15 km zu Fuß zum Gottesdienst
Im Ostblock grüßen sich selbst Ungläubige zu Ostern mit dem "Christos Woskres" - dem russischen "Christus ist auferstanden". Da Ostern allemal am Sonntag gefeiert wird, hatten wir unseren freien Tag. Es war im April. Wir standen früh auf, um einen Gottesdienst zu besuchen. In der kleinen Hütte von David Keil sollte er stattfinden. Draußen war es eisig kalt und ein starker Schneesturm tobte. Wir befanden uns ziemlich hoch im Norden. Der Straßenverkehr war zum Erliegen gekommen. Doch waren wir Christen des Ostens die Fußmärsche gewohnt. Oft gingen wir 10 bis 15 km, um einer Gebetsgemeinschaft beizuwohnen.
An diesem Ostermorgen war es keine ganz einfache Sache. Doch wo ein Wille ist, findet sich meist auch ein Weg. Wir zogen unsere wärmsten Sachen an, verhüllten uns das Gesicht mit einem Tuch, um uns die Nase nicht zu erfrieren. Man konnte in dieser Gegend bis zu 52 Grad minus erleben. Im Gänsemarsch ging es dann los. Einer fasste den anderen an, damit der Wind uns nicht umriss. So gingen wir einen Kilometer nach dem anderen. Manchmal purzelten wir alle übereinander, rappelten uns wieder auf und marschierten mutig weiter. Nach mancher Anstrengung erreichten wir Davids Hütte. Mit großer Freundlichkeit wurden wir dort empfangen. Viele Geschwister im Herrn hatten sich dort versammelt, um den Auferstandenen in der Frühe des Ostermorgens zu grüßen. Es war ein einzigartiger Tag.

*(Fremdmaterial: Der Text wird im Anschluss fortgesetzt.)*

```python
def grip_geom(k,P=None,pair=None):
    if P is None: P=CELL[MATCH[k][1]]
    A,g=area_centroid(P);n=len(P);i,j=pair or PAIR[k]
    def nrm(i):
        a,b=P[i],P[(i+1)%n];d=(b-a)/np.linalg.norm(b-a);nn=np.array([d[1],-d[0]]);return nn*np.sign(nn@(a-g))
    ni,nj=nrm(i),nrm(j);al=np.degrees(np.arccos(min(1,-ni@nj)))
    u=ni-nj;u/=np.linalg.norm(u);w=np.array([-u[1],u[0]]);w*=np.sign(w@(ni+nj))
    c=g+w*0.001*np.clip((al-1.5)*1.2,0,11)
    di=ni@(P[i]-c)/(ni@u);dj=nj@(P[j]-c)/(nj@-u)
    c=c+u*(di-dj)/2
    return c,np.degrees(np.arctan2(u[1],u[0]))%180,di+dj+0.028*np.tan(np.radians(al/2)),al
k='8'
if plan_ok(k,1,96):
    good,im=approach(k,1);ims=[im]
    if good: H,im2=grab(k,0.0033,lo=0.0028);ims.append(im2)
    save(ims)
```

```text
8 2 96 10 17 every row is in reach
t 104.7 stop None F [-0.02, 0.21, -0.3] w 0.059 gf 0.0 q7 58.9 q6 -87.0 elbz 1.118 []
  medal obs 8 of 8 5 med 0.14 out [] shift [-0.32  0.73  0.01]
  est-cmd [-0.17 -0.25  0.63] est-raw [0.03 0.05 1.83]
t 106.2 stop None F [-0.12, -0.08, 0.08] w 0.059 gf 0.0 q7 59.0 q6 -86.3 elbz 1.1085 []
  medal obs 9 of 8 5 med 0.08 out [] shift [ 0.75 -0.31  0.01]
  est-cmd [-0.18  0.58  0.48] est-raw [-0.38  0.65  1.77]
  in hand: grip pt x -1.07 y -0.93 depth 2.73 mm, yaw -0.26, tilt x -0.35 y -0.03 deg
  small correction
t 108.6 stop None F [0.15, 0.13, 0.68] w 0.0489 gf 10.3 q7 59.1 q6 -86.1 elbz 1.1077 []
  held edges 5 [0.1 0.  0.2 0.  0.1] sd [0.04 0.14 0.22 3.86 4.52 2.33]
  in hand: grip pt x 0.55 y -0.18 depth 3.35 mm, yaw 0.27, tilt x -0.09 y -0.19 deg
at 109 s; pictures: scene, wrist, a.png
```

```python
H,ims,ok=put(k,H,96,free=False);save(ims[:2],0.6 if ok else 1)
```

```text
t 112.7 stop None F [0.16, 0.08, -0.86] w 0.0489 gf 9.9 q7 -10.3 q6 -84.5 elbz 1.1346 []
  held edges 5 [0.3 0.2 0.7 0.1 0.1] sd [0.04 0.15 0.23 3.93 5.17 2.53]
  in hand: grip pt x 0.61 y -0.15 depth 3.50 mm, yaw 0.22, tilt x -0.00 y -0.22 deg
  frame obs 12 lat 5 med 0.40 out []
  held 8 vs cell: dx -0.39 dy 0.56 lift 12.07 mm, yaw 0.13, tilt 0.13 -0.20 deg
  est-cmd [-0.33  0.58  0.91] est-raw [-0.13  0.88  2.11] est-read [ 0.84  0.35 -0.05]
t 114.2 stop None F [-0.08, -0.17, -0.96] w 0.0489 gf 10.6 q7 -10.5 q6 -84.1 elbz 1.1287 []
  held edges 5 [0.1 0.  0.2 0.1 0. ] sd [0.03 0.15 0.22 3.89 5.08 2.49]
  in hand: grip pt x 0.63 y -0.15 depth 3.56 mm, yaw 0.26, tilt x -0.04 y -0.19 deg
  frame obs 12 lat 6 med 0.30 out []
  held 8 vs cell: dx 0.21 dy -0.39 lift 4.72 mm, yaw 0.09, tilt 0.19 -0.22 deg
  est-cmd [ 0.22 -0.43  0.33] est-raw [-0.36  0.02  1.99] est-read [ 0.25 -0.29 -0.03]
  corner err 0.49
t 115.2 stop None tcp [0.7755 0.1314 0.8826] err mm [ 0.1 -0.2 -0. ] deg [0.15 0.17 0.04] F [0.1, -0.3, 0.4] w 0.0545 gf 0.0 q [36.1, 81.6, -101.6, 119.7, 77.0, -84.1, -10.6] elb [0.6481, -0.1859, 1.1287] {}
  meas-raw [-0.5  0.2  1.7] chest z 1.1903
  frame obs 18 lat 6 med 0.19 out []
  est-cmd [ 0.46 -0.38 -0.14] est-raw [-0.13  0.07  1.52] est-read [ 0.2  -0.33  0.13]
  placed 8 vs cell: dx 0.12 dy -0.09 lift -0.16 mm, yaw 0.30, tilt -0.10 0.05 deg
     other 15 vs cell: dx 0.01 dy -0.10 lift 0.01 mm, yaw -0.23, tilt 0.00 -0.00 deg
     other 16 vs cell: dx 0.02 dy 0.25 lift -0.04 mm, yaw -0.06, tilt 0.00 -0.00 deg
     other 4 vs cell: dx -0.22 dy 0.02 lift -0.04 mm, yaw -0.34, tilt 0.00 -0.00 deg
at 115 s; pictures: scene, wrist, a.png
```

Heute, wo wir in der Freiheit leben, sehnen wir uns nach dem Segen, den wir damals empfingen. Was uns etwas kostet, hat für uns einen entsprechenden Wert. Heute ist es für viele Christen noch zuviel Mühe, mit dem Auto zur Kirche zu fahren. Doch das sollte den Christen im Westen bewusst sein: Wenn es einmal Verfolgungen geben wird, werden wir vielleicht auch hier zu Fuß gehen müssen. Das wird dem Segen Gottes keinen Abbruch tun!